The Corporate Mid-life Crisis: Re-branding your beeves

Written on January 11, 2014

My uncle once described a mid-life crisis to me in this way: he said that there comes a time in a man’s life when he fears that there is more trail behind him than there is in front of him – and he wonders if he’s been cowboy enough. I always liked that way of understanding it.

Well, pardner, I’m here to tell you that there comes a point on the success curve of almost every company, where the executive team determines that some outward-facing expression of the brand (collateral materials, messaging, logo, etc.) does not reflect what the company is about. There’s all this trail behind them, and they begin to think they need to cowboy up. Unlike the midlife crisis of the adult, male Homo sapiens, this one is usually warranted

The corporate brand mid-life crisis can happen for many reasons. The Why is irrelevant. How is the crux: how do you re-brand your company, and maintain your existing brand equity, while preparing for the long trail ahead?

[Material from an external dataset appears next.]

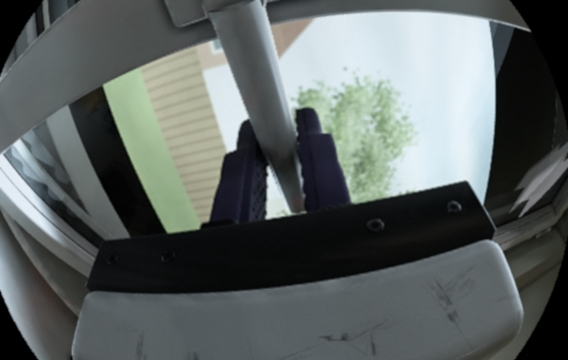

First let’s get the terms straight. Brand versus branding. We cowboys owe the cattle industry for this term brand – i.e. the identifiable mark or tag that indicates the owner of a “beef.” Over the years the term became associated with the visible markings of a product or company: logo, trademarks, etc. Late in the 20th century, the notion of brand expanded to encompass all of the many touch points a company has with its internal and external stakeholders (more on this later).

Given our current understanding of brand, one thing is certain: brand happens. A company that’s been around for even a short time already has a brand. Brand accretes like a pearl. It is the layered aggregation of stories, experiences, imagery, and behaviors that have come to be identified with the company. Think of Ritz Carlton hotels. We associate the service behaviors of their staff directly with the Ritz Carlton brand. We may not even be able to recall the Ritz Carlton logo (a lion’s head, dexter, superposed over a duke or count’s coronet, for the curious). But by Jim, we know how the brand behaves. Brand happens; the company receives it – often passively. And that brings us to branding.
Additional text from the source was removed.